Oposição brasileira protesta contra homenagem a Lula no Carnaval do Rio

Partidos da oposição brasileira anunciaram hoje que vão avançar judicialmente contra o Presidente, Lula da Silva, por considerarem que usou a homenagem duma escola de samba como plataforma para uma campanha eleitoral antecipada, financiada com dinheiro público.

De acordo com a Lusa a homenagem da escola de samba Académicos de Niterói, no Carnaval do Rio, tem sido polémica desde o anúncio, por ocorrer antes do início oficial da campanha eleitoral, a menos de oito meses das próximas eleições presidenciais, às quais Lula se recandidata.

Flávio Bolsonaro, filho do ex-presidente e pré-candidato presidencial, anunciou, nas redes sociais, que vai apresentar “rapidamente” uma queixa ao Tribunal Eleitoral sobre os “crimes” cometidos “com dinheiros públicos” pelo Partido dos Trabalhadores, liderado pelo atual Presidente.

O Partido Novo, de direita, liderado pelo governador de Minas Gerais e também pré-candidato presidencial, Romeu Zema, anunciou igualmente que vai pedir a cassação da candidatura de Lula assim que este formalizar o registo no Tribunal Eleitoral, no segundo semestre do ano.

Segundo o partido, Lula utilizou um evento cultural de grande dimensão para promover a sua imagem pessoal antes das eleições.

O argumentista do desfile, Igor Ricardo, disse à agência EFE que a intenção “não era eleitoral”, mas sim retratar a história de uma pessoa que veio “de baixo” e “venceu”.

A estátua de Lula, com 18 metros, foi a estrela do desfile que revisitou a vida do líder progressista, desde o seu nascimento no nordeste empobrecido do Brasil e as dificuldades que enfrentou na infância até à sua ascensão como líder sindical e à sua eleição como o primeiro Presidente operário do Brasil.
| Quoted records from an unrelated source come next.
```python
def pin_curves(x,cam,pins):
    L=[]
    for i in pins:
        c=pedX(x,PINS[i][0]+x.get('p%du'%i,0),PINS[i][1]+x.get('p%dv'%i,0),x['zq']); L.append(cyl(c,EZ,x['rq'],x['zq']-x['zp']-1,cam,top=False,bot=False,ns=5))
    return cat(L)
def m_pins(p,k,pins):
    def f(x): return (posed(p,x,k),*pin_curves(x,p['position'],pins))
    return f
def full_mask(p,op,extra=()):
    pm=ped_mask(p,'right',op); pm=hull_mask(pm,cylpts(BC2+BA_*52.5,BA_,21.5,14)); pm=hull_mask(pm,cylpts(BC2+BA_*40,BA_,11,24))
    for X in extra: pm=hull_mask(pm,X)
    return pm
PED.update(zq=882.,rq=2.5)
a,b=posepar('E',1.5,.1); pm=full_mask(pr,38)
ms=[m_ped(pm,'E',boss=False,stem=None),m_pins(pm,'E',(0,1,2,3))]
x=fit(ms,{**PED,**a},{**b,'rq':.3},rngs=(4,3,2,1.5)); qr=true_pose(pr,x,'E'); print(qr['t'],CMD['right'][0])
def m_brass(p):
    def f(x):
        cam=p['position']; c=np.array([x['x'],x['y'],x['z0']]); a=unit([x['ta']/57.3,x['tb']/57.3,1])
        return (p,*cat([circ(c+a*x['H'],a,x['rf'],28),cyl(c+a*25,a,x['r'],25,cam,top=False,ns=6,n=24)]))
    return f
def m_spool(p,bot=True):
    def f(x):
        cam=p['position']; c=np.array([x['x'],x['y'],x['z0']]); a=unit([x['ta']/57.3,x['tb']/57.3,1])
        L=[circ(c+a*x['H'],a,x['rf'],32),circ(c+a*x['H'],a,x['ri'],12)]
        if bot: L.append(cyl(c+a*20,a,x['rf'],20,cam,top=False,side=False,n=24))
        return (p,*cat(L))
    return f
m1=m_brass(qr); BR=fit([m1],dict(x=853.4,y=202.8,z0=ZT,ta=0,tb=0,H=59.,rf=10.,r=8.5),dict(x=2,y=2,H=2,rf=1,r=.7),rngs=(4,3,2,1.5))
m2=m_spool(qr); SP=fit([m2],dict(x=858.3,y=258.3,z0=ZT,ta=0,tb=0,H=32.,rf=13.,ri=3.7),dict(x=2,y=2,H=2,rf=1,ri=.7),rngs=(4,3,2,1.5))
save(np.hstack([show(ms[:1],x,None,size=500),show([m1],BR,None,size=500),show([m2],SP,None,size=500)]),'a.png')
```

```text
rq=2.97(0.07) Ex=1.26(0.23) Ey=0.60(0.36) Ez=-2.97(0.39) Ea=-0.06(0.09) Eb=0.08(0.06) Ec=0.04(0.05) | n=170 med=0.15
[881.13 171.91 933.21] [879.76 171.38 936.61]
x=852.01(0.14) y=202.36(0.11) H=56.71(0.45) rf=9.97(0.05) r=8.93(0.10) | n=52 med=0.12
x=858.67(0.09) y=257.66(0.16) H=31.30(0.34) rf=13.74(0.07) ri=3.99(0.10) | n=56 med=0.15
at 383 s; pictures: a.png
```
Entre dezenas de alusões à política local, encontrava-se um palhaço gigante sentado num carro alegórico, atrás de grades, com uniforme de recluso e pulseira eletrónica, representando Jair Bolsonaro.

A mulher do líder de extrema-direita, Michelle Bolsonaro, manifestou a sua indignação nas redes sociais com o que chamou de “humilhação” da fé cristã devido a outras imagens exibidas.
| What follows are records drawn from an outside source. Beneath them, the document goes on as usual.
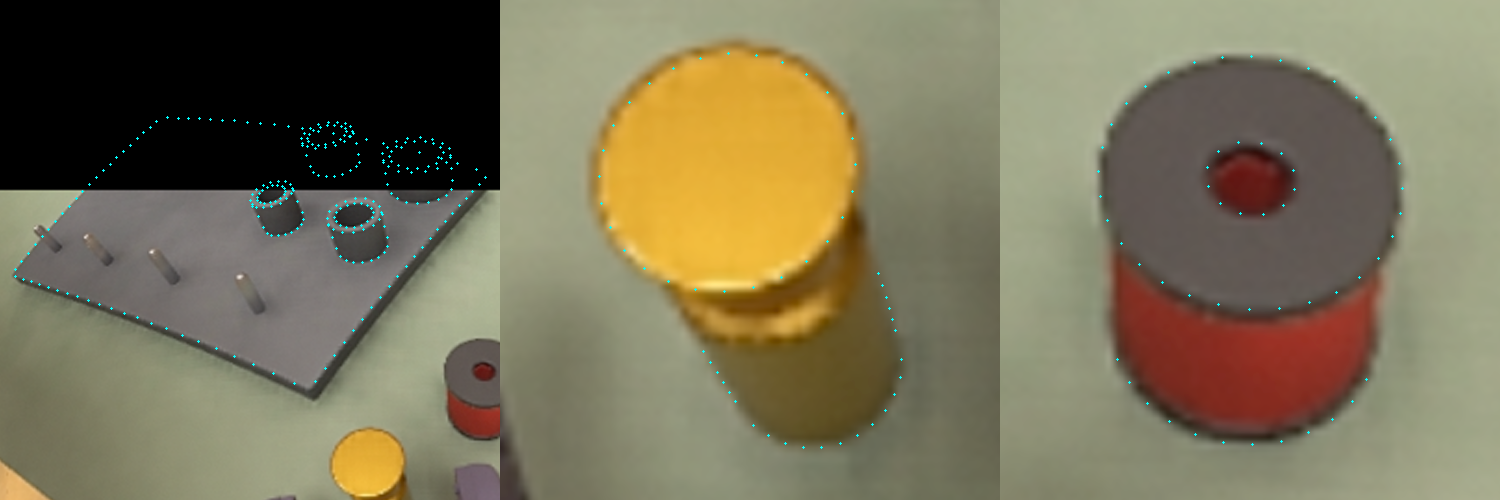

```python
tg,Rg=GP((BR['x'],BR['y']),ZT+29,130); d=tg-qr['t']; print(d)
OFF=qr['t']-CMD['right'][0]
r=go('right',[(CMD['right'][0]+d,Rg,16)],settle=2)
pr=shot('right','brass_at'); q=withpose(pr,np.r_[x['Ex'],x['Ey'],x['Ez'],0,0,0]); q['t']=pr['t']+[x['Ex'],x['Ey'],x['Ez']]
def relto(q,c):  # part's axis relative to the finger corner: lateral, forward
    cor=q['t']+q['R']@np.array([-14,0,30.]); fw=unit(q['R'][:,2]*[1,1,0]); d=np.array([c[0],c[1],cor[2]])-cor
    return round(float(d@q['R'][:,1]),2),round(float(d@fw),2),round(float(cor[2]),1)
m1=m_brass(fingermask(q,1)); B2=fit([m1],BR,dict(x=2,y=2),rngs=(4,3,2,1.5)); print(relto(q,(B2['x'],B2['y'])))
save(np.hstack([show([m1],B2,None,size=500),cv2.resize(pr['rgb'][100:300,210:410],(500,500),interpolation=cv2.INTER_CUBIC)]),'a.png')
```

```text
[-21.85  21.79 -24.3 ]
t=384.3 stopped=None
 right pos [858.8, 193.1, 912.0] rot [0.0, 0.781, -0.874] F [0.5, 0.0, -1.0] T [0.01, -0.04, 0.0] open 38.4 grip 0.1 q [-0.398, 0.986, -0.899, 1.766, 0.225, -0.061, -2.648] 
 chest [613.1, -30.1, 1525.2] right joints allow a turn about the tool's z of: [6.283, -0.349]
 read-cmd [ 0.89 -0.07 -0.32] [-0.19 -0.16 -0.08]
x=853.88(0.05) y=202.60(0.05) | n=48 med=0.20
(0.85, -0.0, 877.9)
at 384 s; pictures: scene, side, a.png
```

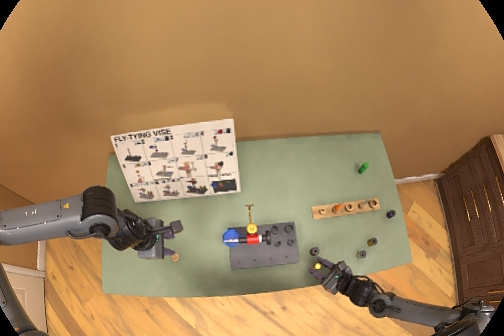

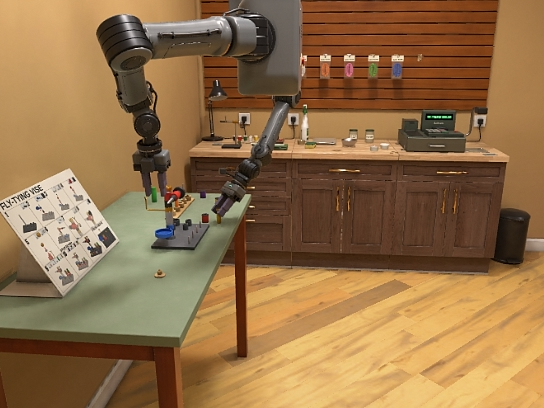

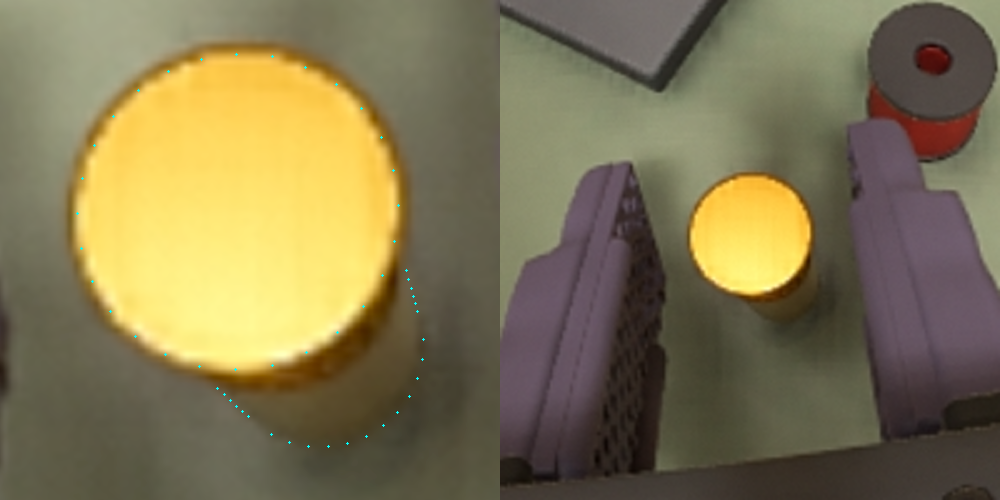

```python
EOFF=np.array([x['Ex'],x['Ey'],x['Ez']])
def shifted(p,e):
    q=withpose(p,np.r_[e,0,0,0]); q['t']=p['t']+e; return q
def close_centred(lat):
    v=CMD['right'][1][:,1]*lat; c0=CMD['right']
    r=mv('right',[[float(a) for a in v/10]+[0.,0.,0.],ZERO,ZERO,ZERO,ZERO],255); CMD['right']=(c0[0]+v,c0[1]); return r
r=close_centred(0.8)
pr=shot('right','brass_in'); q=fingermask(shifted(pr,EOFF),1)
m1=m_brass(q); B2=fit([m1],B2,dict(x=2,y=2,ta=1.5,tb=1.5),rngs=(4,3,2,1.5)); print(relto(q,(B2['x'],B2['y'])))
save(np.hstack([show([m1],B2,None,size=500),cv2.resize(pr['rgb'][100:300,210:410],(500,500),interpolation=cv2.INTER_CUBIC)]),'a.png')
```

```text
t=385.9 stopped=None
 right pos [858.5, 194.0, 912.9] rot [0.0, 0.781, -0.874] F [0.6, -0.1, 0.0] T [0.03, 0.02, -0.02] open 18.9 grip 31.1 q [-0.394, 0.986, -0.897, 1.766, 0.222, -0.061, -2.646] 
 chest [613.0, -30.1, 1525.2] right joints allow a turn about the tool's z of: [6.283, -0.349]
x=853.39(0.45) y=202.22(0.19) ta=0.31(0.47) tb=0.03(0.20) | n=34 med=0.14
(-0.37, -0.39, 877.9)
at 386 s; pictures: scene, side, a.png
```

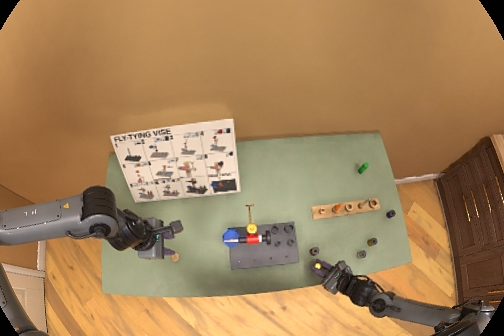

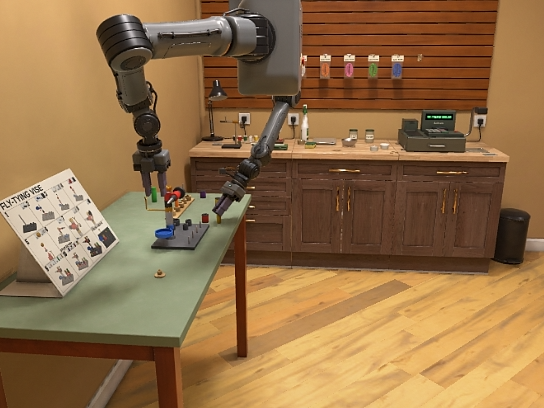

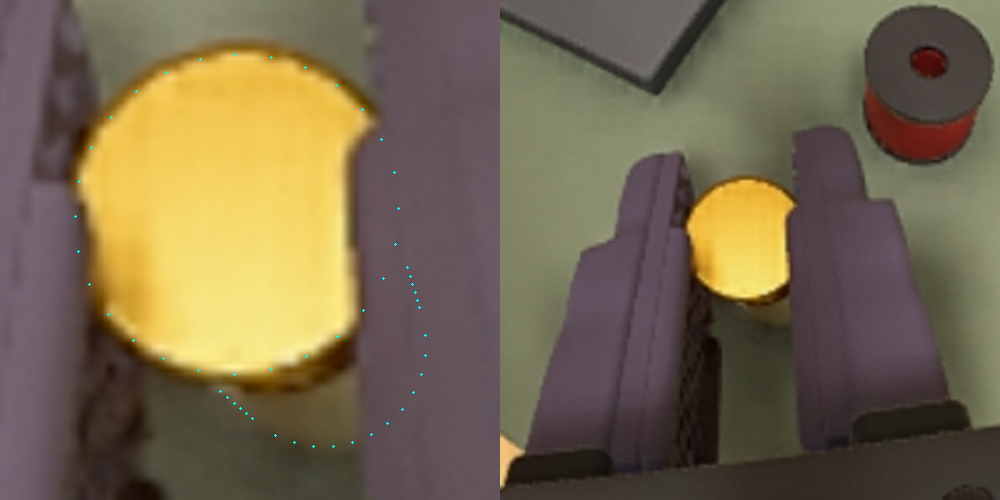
O deputado federal Nikolas Ferreira, do Partido Liberal, publicou um excerto do desfile e escreveu, numa mensagem dirigida aos cristãos evangélicos: “Lembrem-se disto quando forem votar este ano”.

Lula, também nas redes sociais, e sem se referir à homenagem, elogiou o Carnaval do Rio, dizendo que os desfiles do Sambódromo mostram ao mundo “a força” e a “criatividade” das escolas de samba e do povo brasileiro.

O Presidente assistiu ao desfile a partir do camarote da Câmara Municipal, no Sambódromo, acompanhado pela mulher, Rosângela ‘Janja’ da Silva, diversos ministros e políticos.

O Tribunal Eleitoral indicou que o desfile poderá ser alvo de uma investigação, cuja resolução poderá resultar numa multa entre 5.000 e 25.000 reais (entre 850 e 4.000 euros).